EAN-13 barcode checksum calculation

Simonz · 2010-06-09 15:25

Hi, i've this problem

I've a series of files like:

002010000000.png
002010000001.png
002010000002.png
002010000003.png

Each of them is a barcode image, but the name lacks of the last char, the check digit number

Examples:

002010000000.png is the barcode 0020100000007
002010000001.png is the barcode 0020100000014
002010000002.png is the barcode 0020100000021

The problem is to add to filename the check digit number like:

002010000000.png > 0020100000007.png
002010000001.png > 0020100000014.png
002010000002.png > 0020100000021.png

The check digit number is a result of an algorithm, the Mod10

This algorithm is applied for the check digit number in barcode standard EAN-13, see the wiki:

EAN-13

The number is read from right to left. Since the last digit is the checksum, the second digit from the right is the first digit when we make the calculation.

EAN-13 mod 10

1.Remove the last digit from the number.
2.Reverse the rest of the number.
3.Multiply the digits in odd positions with 3 and add the results together.
4.Add the digits in even position together.
5.Calculation = (odd sum + even sum) MOD 10.
6.If calculation is 0 then 0 is the checksum.
7.Else checksum = 10 - calculation.

EAN-13 checksum example

1.EAN-13 number = 5701291191822
2.Checksum = 2
3.Number without checksum reversed = 281911921075
4.Odd positions = 2*3 + 1*3 + 1*3 + 9*3 + 1*3 + 7*3 = 6 + 3 + 3 + 27 + 3 + 21 = 63
5.Even positions = 8 + 9 + 1 + 2 + 0 + 5 = 25
6.Calculation = (63 + 25) MOD 10 = 88 MOD 10 = 8
7.Recalculated checksum =
if (calculation != 0) then (10 - calculation) else 0
In our example: 10 - 8 = 2
8.UPC is valid if recalculated checksum (2) = checksum (2)

I've found a script:

function Mod10(const Value: string): Integer;
var
  i, intOdd, intEven: Integer;
begin
  {add all odd seq numbers}
  intOdd := 0;
  i := 1;
  while (i < Length(Value)) do
  begin
    Inc(intOdd, StrToIntDef(Value[i], 0));
    Inc(i, 2);
  end;

  {add all even seq numbers}
  intEven := 0;
  i := 2;
  while (i < Length(Value)) do
  begin
    Inc(intEven, StrToIntDef(Value[i], 0));
    Inc(i, 2);
  end;

  Result := 3*intOdd + intEven;
  {modulus by 10 to get}
  Result := Result mod 10;
  if Result <> 0 then
    Result := 10 - Result
end;

But it doesn't work (error in Inc function)
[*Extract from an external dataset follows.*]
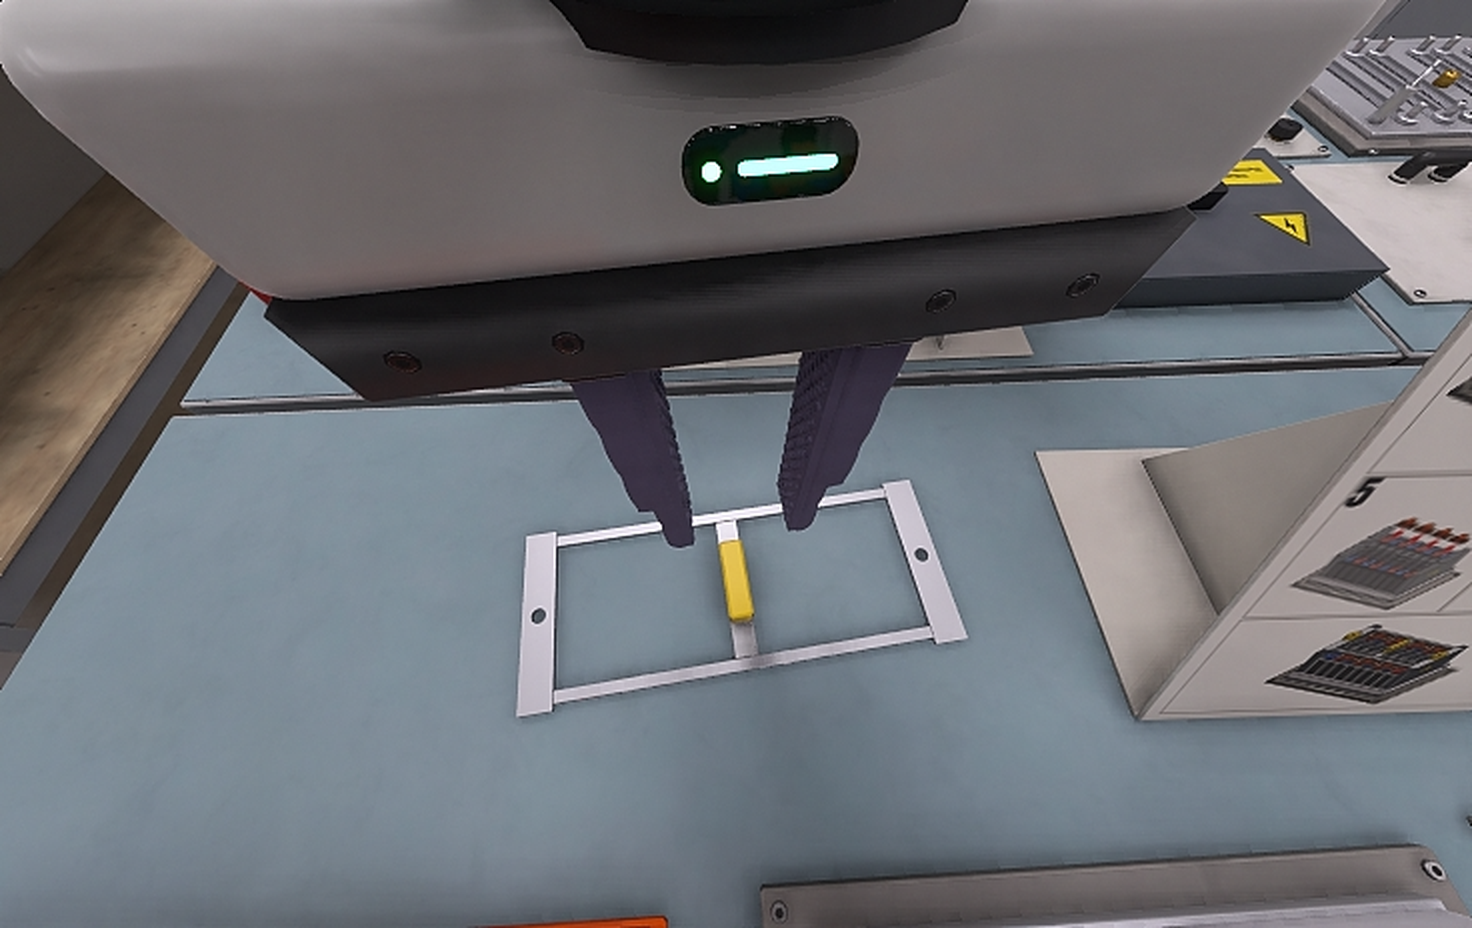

Can anyone post me a valid script to add the check digit number at the end of filename? THANKS!!!!!!!

den4b · 2010-06-09 18:36

I've made it into a script available from wiki: wiki/ReNamer:Scripts:EAN-13.

The script will calculate the checksum digit for the EAN-13 barcode and append it to the base name of the file. Please double check the resulting checksum.

var
  I, Digit: Integer;
  Odd: Boolean;
  Sum: Integer;
begin
  Sum := 0;
  Odd := True;
  for I := Length(EAN13) downto 1 do
  begin
    Digit := StrToIntDef(EAN13[i], 0);
    if Odd then
      Sum := Sum + Digit * 3
    else
      Sum := Sum + Digit;
   Odd := not Odd;
  end;
  Result := Sum mod 10;
  if Result <> 0 then
    Result := 10 - Result;
end;
 
var
  BaseName, Ext: WideString;
  Checksum: Integer;
 
begin
  BaseName := WideExtractBaseName(FileName);
  Ext := WideExtractFileExt(FileName);
  Checksum := EAN13Checksum(BaseName);
  FileName := BaseName + IntToStr(Checksum) + Ext;
end.

------------

Simonz wrote:

But it doesn't work (error in Inc function)

The Inc error can be fixed by replacing "Inc(i, 2);" with "I := I + 2;". Your code is also flawed at "while" loops.

Last edited by den4b (2010-06-09 23:14)

Andrew · 2010-06-09 19:46

Here's your original code modified to work properly:

Deleted code (see below).

Some things I myself would like to be clarified:

1) Doesn't PascalScript have an in-built string reversal function like StrRev() and WideStrRev()?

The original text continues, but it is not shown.